Холод и темнота навевали сон. А за стенами замка Волфенштейн на смену ночи приходило новое, умытое росой и свежестью утро…
– Эй, ты.
– Ну что еще? – он с трудом разлепил веки и увидел склонившихся охранников, рыжих и лохматых, словно дворняги. У них, при ближайшем рассмотрении, оказались совершенно одинаковые бороды лопаткой. Носы – широкие, сплошь усыпанные веснушками – тоже выдавали родство.
– Тебя как звать-то? – пробасил старший оборотень.
«А тебе что за дело?» – вертелось на языке у Эдгара, но он пересилил себя и представился.
– Во, я так и думал! – обрадовался младший и почесал бороду, – ну, отдыхай тогда, сеньор Эдгар.
Они ушли, тяжело хлопнув дверью и еще порядком повозившись с проржавевшим механизмом замка.
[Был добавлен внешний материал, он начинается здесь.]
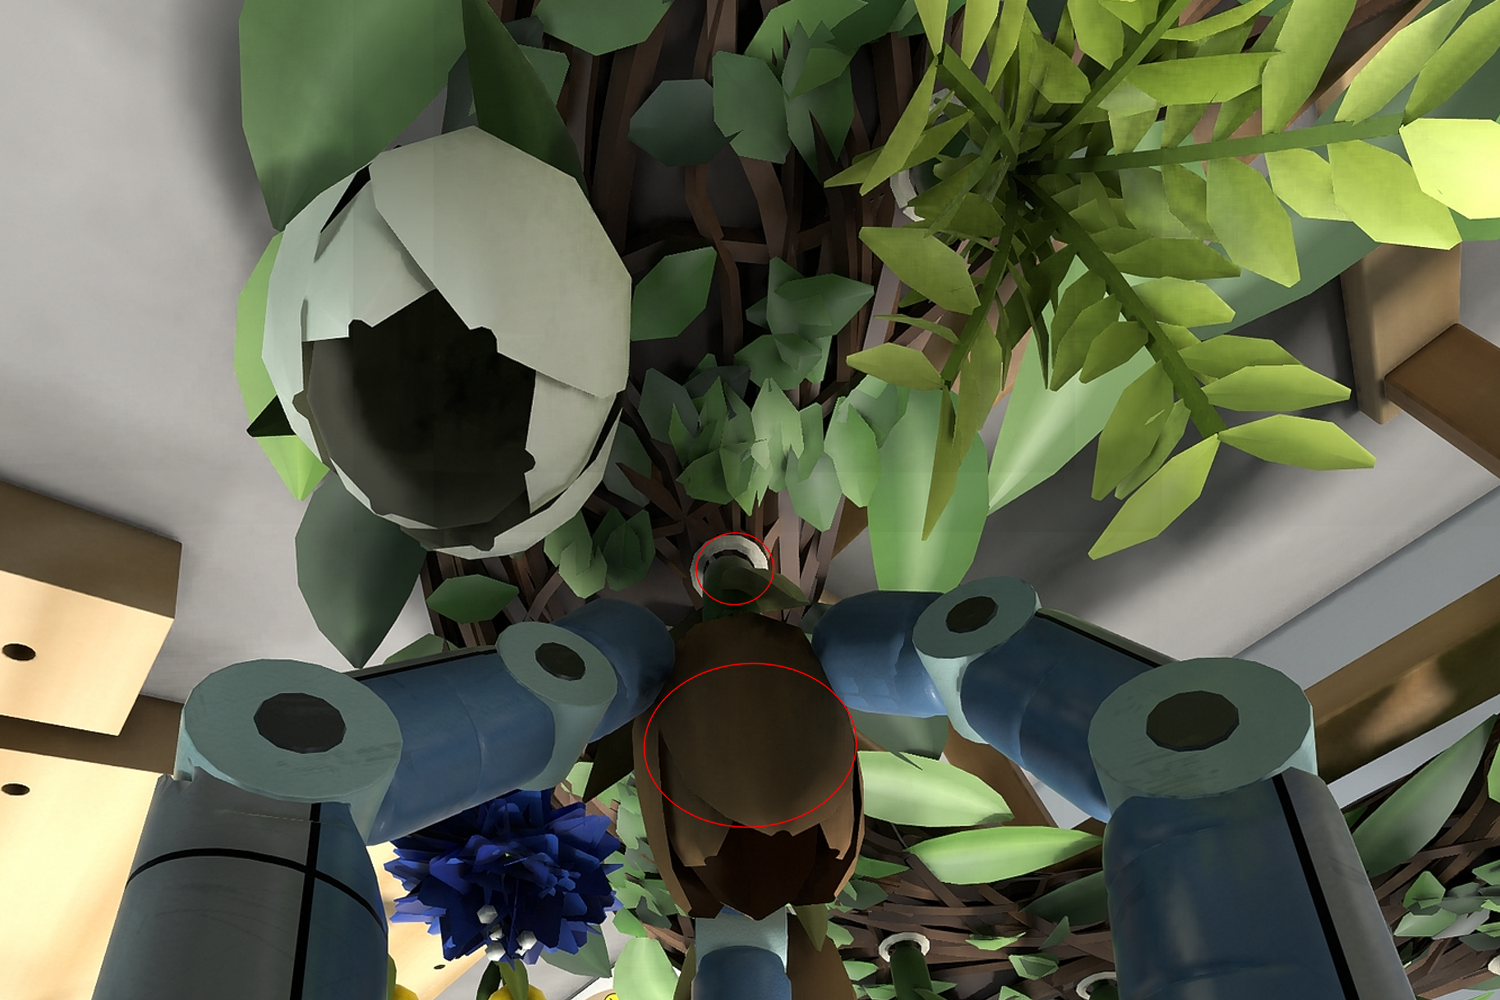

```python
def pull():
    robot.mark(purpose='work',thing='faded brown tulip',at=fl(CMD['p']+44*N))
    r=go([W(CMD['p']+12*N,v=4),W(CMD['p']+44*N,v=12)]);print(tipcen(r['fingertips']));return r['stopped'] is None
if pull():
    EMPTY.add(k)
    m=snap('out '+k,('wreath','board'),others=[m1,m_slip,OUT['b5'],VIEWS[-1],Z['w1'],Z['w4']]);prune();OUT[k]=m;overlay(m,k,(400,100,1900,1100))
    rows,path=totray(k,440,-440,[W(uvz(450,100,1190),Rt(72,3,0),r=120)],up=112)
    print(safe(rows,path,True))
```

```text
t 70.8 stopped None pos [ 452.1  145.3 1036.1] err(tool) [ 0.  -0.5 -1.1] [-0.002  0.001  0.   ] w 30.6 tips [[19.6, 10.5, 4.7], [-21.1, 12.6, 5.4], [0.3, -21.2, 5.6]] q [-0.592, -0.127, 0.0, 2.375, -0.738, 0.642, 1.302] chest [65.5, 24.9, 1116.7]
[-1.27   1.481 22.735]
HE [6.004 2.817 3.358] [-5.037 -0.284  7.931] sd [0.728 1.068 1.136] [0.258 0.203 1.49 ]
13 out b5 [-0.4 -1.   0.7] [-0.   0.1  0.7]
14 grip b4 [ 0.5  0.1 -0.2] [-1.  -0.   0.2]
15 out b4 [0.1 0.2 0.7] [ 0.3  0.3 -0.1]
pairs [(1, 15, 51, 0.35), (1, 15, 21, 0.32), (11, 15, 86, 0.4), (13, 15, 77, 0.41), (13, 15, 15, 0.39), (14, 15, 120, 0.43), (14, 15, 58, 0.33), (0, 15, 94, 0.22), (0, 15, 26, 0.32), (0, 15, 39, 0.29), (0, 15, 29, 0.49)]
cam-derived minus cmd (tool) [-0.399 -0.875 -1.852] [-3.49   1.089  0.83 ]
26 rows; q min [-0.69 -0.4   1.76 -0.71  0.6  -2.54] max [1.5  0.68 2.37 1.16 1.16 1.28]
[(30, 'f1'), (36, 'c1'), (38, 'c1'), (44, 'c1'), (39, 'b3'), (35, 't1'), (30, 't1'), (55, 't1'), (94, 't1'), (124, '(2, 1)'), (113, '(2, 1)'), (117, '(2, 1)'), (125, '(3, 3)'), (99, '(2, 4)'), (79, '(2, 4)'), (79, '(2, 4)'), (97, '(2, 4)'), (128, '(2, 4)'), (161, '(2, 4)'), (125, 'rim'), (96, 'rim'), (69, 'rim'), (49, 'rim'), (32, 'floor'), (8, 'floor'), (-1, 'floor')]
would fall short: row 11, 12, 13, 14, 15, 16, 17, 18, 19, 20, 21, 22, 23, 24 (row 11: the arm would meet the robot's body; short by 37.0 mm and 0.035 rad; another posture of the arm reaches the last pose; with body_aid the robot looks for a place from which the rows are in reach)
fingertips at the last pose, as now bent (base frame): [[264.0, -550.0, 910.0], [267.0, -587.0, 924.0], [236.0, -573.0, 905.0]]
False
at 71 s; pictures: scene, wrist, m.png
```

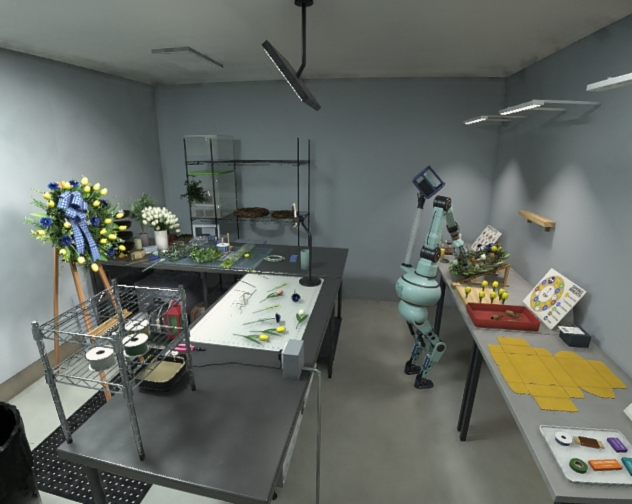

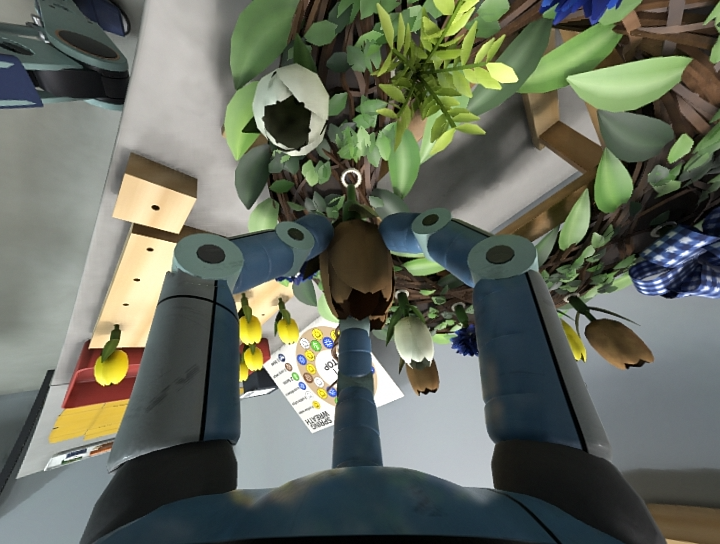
А вампир и правда уснул – мгновенно, словно провалившись в темный колодец. Но даже во сне ему казалось, что он все еще может спасти Агнессу, и что он по-прежнему обнимает ее на дне злополучного оврага, и что они остались совсем одни в целом мире, в благословенной тишине, когда слышен только стук сердец…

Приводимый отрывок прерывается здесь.